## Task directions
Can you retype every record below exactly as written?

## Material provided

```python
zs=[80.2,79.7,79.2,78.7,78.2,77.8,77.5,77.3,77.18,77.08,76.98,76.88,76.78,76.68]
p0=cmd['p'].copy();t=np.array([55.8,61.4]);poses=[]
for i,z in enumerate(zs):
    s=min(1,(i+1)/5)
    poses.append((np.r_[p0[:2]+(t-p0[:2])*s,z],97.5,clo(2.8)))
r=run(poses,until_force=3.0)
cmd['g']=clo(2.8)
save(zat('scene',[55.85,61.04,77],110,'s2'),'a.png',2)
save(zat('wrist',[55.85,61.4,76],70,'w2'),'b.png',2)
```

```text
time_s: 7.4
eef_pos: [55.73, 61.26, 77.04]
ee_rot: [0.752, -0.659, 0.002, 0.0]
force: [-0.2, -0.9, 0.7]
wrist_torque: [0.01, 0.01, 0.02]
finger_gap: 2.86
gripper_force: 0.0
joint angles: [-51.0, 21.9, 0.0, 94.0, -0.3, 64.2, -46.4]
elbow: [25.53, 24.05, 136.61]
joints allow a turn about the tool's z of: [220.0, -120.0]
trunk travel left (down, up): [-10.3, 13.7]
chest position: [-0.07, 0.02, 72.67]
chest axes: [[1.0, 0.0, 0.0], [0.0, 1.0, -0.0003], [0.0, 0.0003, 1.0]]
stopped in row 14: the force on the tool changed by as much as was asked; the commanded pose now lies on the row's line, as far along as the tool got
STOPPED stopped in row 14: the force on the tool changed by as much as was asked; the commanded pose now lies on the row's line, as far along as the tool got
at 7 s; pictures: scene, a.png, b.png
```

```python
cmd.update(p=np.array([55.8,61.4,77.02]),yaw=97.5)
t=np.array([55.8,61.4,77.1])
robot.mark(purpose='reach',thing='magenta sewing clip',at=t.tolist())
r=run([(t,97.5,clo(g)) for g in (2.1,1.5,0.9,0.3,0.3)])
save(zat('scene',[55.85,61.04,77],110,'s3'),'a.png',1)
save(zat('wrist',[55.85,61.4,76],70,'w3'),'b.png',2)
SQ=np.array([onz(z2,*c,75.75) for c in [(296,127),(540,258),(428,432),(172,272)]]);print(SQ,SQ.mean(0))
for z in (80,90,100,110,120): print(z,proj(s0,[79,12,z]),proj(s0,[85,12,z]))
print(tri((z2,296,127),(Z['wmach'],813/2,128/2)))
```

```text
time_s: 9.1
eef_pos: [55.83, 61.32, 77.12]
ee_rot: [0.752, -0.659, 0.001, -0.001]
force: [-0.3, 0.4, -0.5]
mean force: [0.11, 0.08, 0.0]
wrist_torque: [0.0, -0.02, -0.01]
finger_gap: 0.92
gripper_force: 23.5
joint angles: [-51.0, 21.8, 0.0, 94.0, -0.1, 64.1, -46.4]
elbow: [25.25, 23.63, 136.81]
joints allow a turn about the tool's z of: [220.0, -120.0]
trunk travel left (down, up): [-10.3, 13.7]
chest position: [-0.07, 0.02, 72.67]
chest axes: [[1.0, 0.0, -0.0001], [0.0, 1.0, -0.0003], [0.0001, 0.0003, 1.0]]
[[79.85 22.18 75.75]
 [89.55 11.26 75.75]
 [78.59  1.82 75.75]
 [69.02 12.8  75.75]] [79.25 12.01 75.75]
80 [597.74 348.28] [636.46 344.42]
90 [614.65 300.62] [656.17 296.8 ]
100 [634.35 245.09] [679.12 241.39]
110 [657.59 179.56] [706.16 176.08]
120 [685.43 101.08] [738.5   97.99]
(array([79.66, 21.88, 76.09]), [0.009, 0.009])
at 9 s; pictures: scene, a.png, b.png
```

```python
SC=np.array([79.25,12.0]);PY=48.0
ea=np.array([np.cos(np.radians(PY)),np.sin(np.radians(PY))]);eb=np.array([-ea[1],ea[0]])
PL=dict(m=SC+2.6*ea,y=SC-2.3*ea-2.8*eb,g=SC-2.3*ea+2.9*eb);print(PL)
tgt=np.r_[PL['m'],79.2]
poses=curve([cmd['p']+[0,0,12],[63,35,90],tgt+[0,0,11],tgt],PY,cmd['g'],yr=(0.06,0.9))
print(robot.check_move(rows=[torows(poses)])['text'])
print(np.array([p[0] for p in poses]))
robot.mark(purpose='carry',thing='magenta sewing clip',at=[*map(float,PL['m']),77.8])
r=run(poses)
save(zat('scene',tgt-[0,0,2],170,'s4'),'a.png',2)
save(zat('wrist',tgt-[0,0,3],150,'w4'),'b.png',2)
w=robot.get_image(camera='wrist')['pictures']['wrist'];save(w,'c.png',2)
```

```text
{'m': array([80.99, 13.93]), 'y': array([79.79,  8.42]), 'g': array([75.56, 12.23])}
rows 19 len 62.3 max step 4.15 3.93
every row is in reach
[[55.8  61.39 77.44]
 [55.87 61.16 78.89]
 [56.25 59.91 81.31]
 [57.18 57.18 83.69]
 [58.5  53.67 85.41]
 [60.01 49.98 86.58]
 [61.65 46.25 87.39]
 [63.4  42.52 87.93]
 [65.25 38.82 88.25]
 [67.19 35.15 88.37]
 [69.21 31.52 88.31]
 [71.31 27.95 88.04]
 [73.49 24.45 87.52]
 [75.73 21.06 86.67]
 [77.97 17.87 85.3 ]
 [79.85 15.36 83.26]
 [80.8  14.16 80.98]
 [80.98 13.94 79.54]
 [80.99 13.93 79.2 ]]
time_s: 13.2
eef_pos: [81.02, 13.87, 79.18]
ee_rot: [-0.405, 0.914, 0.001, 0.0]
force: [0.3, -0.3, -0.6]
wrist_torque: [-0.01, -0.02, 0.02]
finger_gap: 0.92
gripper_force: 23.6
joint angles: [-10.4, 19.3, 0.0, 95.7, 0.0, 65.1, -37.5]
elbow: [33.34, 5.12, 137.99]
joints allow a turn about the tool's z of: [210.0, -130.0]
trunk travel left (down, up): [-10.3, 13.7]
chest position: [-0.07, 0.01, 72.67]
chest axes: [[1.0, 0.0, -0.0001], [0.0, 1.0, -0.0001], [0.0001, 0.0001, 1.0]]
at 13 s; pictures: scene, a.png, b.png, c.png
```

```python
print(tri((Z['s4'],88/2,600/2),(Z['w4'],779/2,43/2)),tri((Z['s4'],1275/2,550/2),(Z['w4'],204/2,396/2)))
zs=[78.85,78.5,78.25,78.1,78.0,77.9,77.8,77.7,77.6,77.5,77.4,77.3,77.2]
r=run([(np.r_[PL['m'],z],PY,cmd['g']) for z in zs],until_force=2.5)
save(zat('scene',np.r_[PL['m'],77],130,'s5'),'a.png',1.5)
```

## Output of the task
```python
zs=[80.2,79.7,79.2,78.7,78.2,77.8,77.5,77.3,77.18,77.08,76.98,76.88,76.78,76.68]
p0=cmd['p'].copy();t=np.array([55.8,61.4]);poses=[]
for i,z in enumerate(zs):
    s=min(1,(i+1)/5)
    poses.append((np.r_[p0[:2]+(t-p0[:2])*s,z],97.5,clo(2.8)))
r=run(poses,until_force=3.0)
cmd['g']=clo(2.8)
save(zat('scene',[55.85,61.04,77],110,'s2'),'a.png',2)
save(zat('wrist',[55.85,61.4,76],70,'w2'),'b.png',2)
```

```text
time_s: 7.4
eef_pos: [55.73, 61.26, 77.04]
ee_rot: [0.752, -0.659, 0.002, 0.0]
force: [-0.2, -0.9, 0.7]
wrist_torque: [0.01, 0.01, 0.02]
finger_gap: 2.86
gripper_force: 0.0
joint angles: [-51.0, 21.9, 0.0, 94.0, -0.3, 64.2, -46.4]
elbow: [25.53, 24.05, 136.61]
joints allow a turn about the tool's z of: [220.0, -120.0]
trunk travel left (down, up): [-10.3, 13.7]
chest position: [-0.07, 0.02, 72.67]
chest axes: [[1.0, 0.0, 0.0], [0.0, 1.0, -0.0003], [0.0, 0.0003, 1.0]]
stopped in row 14: the force on the tool changed by as much as was asked; the commanded pose now lies on the row's line, as far along as the tool got
STOPPED stopped in row 14: the force on the tool changed by as much as was asked; the commanded pose now lies on the row's line, as far along as the tool got
at 7 s; pictures: scene, a.png, b.png
```

```python
cmd.update(p=np.array([55.8,61.4,77.02]),yaw=97.5)
t=np.array([55.8,61.4,77.1])
robot.mark(purpose='reach',thing='magenta sewing clip',at=t.tolist())
r=run([(t,97.5,clo(g)) for g in (2.1,1.5,0.9,0.3,0.3)])
save(zat('scene',[55.85,61.04,77],110,'s3'),'a.png',1)
save(zat('wrist',[55.85,61.4,76],70,'w3'),'b.png',2)
SQ=np.array([onz(z2,*c,75.75) for c in [(296,127),(540,258),(428,432),(172,272)]]);print(SQ,SQ.mean(0))
for z in (80,90,100,110,120): print(z,proj(s0,[79,12,z]),proj(s0,[85,12,z]))
print(tri((z2,296,127),(Z['wmach'],813/2,128/2)))
```

```text
time_s: 9.1
eef_pos: [55.83, 61.32, 77.12]
ee_rot: [0.752, -0.659, 0.001, -0.001]
force: [-0.3, 0.4, -0.5]
mean force: [0.11, 0.08, 0.0]
wrist_torque: [0.0, -0.02, -0.01]
finger_gap: 0.92
gripper_force: 23.5
joint angles: [-51.0, 21.8, 0.0, 94.0, -0.1, 64.1, -46.4]
elbow: [25.25, 23.63, 136.81]
joints allow a turn about the tool's z of: [220.0, -120.0]
trunk travel left (down, up): [-10.3, 13.7]
chest position: [-0.07, 0.02, 72.67]
chest axes: [[1.0, 0.0, -0.0001], [0.0, 1.0, -0.0003], [0.0001, 0.0003, 1.0]]
[[79.85 22.18 75.75]
 [89.55 11.26 75.75]
 [78.59  1.82 75.75]
 [69.02 12.8  75.75]] [79.25 12.01 75.75]
80 [597.74 348.28] [636.46 344.42]
90 [614.65 300.62] [656.17 296.8 ]
100 [634.35 245.09] [679.12 241.39]
110 [657.59 179.56] [706.16 176.08]
120 [685.43 101.08] [738.5   97.99]
(array([79.66, 21.88, 76.09]), [0.009, 0.009])
at 9 s; pictures: scene, a.png, b.png
```

```python
SC=np.array([79.25,12.0]);PY=48.0
ea=np.array([np.cos(np.radians(PY)),np.sin(np.radians(PY))]);eb=np.array([-ea[1],ea[0]])
PL=dict(m=SC+2.6*ea,y=SC-2.3*ea-2.8*eb,g=SC-2.3*ea+2.9*eb);print(PL)
tgt=np.r_[PL['m'],79.2]
poses=curve([cmd['p']+[0,0,12],[63,35,90],tgt+[0,0,11],tgt],PY,cmd['g'],yr=(0.06,0.9))
print(robot.check_move(rows=[torows(poses)])['text'])
print(np.array([p[0] for p in poses]))
robot.mark(purpose='carry',thing='magenta sewing clip',at=[*map(float,PL['m']),77.8])
r=run(poses)
save(zat('scene',tgt-[0,0,2],170,'s4'),'a.png',2)
save(zat('wrist',tgt-[0,0,3],150,'w4'),'b.png',2)
w=robot.get_image(camera='wrist')['pictures']['wrist'];save(w,'c.png',2)
```

```text
{'m': array([80.99, 13.93]), 'y': array([79.79,  8.42]), 'g': array([75.56, 12.23])}
rows 19 len 62.3 max step 4.15 3.93
every row is in reach
[[55.8  61.39 77.44]
 [55.87 61.16 78.89]
 [56.25 59.91 81.31]
 [57.18 57.18 83.69]
 [58.5  53.67 85.41]
 [60.01 49.98 86.58]
 [61.65 46.25 87.39]
 [63.4  42.52 87.93]
 [65.25 38.82 88.25]
 [67.19 35.15 88.37]
 [69.21 31.52 88.31]
 [71.31 27.95 88.04]
 [73.49 24.45 87.52]
 [75.73 21.06 86.67]
 [77.97 17.87 85.3 ]
 [79.85 15.36 83.26]
 [80.8  14.16 80.98]
 [80.98 13.94 79.54]
 [80.99 13.93 79.2 ]]
time_s: 13.2
eef_pos: [81.02, 13.87, 79.18]
ee_rot: [-0.405, 0.914, 0.001, 0.0]
force: [0.3, -0.3, -0.6]
wrist_torque: [-0.01, -0.02, 0.02]
finger_gap: 0.92
gripper_force: 23.6
joint angles: [-10.4, 19.3, 0.0, 95.7, 0.0, 65.1, -37.5]
elbow: [33.34, 5.12, 137.99]
joints allow a turn about the tool's z of: [210.0, -130.0]
trunk travel left (down, up): [-10.3, 13.7]
chest position: [-0.07, 0.01, 72.67]
chest axes: [[1.0, 0.0, -0.0001], [0.0, 1.0, -0.0001], [0.0001, 0.0001, 1.0]]
at 13 s; pictures: scene, a.png, b.png, c.png
```

```python
print(tri((Z['s4'],88/2,600/2),(Z['w4'],779/2,43/2)),tri((Z['s4'],1275/2,550/2),(Z['w4'],204/2,396/2)))
zs=[78.85,78.5,78.25,78.1,78.0,77.9,77.8,77.7,77.6,77.5,77.4,77.3,77.2]
r=run([(np.r_[PL['m'],z],PY,cmd['g']) for z in zs],until_force=2.5)
save(zat('scene',np.r_[PL['m'],77],130,'s5'),'a.png',1.5)
```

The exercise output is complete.